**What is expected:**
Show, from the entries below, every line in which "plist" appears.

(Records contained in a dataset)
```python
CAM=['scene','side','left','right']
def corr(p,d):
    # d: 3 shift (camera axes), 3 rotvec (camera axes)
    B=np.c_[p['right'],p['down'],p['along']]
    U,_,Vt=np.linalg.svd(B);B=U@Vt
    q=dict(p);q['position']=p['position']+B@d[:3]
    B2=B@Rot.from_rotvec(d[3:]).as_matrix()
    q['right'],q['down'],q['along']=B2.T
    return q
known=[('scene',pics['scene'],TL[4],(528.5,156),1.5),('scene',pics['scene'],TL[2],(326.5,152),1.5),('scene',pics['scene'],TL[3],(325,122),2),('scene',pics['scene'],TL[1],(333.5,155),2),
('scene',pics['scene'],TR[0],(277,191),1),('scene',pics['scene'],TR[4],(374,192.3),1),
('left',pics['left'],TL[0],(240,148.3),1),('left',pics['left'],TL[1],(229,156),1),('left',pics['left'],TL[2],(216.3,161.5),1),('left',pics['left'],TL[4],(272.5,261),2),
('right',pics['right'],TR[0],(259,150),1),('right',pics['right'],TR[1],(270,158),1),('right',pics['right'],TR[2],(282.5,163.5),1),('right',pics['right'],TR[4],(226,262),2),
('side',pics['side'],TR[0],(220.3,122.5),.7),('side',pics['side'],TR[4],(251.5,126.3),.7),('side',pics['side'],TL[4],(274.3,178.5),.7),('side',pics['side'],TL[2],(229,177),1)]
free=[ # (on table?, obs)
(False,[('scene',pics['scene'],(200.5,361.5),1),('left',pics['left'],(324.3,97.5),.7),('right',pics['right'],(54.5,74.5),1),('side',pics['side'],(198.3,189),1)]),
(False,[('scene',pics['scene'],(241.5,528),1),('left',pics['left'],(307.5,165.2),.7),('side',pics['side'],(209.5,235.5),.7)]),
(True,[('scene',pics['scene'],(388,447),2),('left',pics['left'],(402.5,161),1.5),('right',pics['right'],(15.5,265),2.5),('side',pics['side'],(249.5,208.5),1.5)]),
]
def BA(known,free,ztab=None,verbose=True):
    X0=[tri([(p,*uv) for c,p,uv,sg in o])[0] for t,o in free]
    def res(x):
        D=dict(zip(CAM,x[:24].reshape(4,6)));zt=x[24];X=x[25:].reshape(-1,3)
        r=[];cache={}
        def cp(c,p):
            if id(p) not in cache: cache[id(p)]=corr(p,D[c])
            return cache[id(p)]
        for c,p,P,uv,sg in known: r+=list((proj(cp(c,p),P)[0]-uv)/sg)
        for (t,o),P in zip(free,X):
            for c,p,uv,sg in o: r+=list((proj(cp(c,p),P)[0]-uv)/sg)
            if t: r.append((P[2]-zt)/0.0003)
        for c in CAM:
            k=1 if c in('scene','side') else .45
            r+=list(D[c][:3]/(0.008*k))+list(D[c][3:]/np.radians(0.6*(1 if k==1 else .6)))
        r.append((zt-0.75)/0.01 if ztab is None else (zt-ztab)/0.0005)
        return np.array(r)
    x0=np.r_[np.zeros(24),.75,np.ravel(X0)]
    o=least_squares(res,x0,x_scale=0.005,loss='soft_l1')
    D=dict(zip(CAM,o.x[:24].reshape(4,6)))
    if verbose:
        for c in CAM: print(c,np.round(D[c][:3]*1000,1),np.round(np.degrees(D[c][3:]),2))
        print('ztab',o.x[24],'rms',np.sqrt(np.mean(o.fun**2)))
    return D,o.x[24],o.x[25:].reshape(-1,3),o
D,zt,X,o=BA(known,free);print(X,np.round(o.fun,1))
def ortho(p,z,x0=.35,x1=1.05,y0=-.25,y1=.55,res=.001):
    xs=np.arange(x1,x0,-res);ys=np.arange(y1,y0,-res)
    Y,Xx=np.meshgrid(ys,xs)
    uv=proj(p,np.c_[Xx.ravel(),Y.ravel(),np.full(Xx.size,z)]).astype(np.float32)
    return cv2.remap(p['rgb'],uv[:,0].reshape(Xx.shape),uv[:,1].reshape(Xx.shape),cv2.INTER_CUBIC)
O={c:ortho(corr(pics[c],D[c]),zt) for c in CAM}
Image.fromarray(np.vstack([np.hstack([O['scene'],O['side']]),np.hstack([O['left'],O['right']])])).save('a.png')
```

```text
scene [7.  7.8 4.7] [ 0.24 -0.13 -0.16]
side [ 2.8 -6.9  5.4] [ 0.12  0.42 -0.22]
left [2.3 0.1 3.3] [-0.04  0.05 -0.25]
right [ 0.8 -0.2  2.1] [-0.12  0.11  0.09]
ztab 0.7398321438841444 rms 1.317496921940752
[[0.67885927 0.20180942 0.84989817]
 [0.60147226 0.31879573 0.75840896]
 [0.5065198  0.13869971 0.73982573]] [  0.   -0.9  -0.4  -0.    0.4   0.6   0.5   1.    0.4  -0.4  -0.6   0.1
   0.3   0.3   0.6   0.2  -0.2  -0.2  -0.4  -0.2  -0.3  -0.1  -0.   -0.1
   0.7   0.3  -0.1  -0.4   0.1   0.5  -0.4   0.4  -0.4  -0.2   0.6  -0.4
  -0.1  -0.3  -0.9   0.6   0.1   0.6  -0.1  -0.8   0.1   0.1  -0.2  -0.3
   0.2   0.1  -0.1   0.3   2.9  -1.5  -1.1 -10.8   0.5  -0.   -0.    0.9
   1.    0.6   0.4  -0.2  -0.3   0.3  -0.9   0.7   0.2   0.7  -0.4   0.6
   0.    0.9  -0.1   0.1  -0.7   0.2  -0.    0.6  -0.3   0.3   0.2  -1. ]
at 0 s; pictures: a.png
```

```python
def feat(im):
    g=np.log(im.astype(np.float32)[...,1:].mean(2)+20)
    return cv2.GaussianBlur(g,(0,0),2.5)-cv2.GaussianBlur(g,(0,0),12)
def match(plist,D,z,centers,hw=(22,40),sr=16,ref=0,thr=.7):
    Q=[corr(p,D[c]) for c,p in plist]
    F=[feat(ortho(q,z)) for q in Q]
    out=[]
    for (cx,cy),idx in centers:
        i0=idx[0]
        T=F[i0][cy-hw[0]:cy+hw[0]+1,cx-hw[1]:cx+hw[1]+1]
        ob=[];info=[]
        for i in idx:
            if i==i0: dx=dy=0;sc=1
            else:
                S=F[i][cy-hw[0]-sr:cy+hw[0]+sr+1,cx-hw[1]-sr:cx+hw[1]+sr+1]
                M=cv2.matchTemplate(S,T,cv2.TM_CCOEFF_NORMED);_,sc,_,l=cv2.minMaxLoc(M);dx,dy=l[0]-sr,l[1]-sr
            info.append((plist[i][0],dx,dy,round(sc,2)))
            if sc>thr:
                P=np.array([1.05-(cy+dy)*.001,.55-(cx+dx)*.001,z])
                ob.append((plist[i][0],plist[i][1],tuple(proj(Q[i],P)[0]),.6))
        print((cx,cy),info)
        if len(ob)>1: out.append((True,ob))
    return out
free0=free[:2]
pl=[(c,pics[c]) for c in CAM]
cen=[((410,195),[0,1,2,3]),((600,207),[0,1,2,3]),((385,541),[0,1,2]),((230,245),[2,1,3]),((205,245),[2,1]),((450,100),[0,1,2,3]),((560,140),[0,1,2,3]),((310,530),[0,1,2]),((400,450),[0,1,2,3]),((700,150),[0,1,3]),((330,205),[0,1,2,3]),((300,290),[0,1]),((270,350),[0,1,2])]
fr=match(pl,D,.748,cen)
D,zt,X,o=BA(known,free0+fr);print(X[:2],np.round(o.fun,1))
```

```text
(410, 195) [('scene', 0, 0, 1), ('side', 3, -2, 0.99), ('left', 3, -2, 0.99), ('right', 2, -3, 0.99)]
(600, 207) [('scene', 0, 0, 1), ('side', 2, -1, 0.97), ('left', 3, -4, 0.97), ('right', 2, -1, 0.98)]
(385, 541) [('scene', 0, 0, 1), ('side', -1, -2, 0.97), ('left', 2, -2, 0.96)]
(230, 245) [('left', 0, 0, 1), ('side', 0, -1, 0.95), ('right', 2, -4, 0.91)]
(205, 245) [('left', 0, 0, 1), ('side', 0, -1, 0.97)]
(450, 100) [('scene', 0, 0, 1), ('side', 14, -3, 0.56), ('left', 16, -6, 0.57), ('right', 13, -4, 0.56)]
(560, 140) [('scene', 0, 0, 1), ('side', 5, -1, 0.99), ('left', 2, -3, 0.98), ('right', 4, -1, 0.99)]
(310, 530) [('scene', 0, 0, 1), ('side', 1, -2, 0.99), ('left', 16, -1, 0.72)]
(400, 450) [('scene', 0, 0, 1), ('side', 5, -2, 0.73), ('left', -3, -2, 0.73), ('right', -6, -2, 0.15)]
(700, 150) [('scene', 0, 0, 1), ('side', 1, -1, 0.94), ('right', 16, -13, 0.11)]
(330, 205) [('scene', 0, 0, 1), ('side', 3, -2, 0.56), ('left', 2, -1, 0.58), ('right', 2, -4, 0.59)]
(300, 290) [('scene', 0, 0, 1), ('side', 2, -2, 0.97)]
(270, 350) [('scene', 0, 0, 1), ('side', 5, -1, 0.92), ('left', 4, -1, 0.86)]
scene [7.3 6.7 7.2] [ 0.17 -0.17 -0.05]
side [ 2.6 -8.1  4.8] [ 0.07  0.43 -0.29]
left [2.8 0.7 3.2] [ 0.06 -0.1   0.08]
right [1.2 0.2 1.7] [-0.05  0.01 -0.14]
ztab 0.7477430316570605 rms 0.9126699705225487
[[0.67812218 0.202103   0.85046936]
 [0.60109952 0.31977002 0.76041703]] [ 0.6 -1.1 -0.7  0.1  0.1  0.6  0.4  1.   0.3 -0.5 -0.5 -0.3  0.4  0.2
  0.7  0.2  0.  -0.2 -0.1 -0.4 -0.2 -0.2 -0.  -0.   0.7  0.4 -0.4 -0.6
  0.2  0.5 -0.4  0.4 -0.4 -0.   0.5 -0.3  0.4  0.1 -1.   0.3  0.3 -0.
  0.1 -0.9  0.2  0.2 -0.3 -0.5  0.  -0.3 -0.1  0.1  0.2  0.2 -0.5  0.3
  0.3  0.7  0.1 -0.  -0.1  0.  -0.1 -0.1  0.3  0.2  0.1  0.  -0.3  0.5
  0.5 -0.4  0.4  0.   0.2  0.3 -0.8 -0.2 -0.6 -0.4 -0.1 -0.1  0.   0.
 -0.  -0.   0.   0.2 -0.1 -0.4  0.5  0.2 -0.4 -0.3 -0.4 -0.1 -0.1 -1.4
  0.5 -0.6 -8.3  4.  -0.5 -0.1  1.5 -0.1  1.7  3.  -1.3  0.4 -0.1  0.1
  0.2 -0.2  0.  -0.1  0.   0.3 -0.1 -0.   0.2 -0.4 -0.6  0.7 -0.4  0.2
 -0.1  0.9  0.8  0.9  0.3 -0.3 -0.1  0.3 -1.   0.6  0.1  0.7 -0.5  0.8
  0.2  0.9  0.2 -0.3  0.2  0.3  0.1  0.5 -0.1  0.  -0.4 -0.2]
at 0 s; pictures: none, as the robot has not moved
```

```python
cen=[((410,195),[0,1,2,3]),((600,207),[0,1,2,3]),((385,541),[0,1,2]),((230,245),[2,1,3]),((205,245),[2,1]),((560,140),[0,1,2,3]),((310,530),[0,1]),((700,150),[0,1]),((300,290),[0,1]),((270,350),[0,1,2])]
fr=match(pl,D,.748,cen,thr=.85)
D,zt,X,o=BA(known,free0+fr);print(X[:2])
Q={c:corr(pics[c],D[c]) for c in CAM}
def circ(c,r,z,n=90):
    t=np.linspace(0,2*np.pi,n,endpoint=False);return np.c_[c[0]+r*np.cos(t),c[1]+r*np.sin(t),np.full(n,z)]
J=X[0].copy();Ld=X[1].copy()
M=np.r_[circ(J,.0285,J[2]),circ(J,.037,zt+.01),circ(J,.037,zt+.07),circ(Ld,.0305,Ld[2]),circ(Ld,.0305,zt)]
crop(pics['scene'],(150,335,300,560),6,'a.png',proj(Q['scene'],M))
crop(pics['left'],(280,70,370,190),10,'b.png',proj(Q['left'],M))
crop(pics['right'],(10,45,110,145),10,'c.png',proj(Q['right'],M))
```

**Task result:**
def match(plist,D,z,centers,hw=(22,40),sr=16,ref=0,thr=.7):
    Q=[corr(p,D[c]) for c,p in plist]
            info.append((plist[i][0],dx,dy,round(sc,2)))
                ob.append((plist[i][0],plist[i][1],tuple(proj(Q[i],P)[0]),.6))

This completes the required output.